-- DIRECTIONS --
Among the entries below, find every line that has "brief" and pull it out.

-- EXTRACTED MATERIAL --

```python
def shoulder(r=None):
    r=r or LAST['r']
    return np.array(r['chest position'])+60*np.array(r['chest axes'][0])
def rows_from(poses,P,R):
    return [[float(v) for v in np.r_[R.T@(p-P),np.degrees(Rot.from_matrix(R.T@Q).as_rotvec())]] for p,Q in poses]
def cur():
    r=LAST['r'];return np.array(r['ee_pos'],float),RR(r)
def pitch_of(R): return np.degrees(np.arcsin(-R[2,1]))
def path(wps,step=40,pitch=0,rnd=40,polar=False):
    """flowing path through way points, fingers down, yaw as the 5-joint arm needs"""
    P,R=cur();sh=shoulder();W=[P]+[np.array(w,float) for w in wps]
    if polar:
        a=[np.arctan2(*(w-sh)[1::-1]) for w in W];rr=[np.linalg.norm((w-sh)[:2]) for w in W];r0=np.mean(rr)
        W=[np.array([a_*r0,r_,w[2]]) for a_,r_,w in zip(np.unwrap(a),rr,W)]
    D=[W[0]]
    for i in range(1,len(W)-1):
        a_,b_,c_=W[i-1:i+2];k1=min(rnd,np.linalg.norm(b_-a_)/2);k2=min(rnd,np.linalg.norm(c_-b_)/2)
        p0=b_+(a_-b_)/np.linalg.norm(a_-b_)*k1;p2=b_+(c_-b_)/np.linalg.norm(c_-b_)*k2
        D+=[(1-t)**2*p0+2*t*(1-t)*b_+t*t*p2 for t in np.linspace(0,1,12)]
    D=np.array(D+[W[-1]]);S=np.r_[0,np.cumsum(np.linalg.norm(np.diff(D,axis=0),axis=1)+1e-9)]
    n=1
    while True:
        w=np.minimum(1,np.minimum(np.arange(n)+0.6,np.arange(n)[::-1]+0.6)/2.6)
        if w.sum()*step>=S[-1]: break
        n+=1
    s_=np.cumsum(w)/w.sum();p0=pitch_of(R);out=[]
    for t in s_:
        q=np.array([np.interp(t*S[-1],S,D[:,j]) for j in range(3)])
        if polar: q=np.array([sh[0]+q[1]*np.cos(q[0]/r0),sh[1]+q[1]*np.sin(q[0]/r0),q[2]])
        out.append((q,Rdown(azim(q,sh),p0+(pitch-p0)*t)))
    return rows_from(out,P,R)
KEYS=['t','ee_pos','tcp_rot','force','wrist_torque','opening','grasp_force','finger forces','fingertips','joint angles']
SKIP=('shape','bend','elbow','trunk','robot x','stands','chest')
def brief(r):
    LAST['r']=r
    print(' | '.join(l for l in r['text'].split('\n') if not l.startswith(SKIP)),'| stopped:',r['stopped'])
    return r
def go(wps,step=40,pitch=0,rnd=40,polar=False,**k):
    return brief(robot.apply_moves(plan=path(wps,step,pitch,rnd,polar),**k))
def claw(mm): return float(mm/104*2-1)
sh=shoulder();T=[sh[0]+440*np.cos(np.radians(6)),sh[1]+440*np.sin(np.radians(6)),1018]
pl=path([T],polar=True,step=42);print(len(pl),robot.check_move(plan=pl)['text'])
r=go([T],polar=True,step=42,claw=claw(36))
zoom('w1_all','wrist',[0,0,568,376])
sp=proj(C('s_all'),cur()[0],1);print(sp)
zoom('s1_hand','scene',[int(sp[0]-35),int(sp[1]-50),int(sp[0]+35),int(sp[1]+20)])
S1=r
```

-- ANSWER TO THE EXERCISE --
def brief(r):
    return brief(robot.apply_moves(plan=path(wps,step,pitch,rnd,polar),**k))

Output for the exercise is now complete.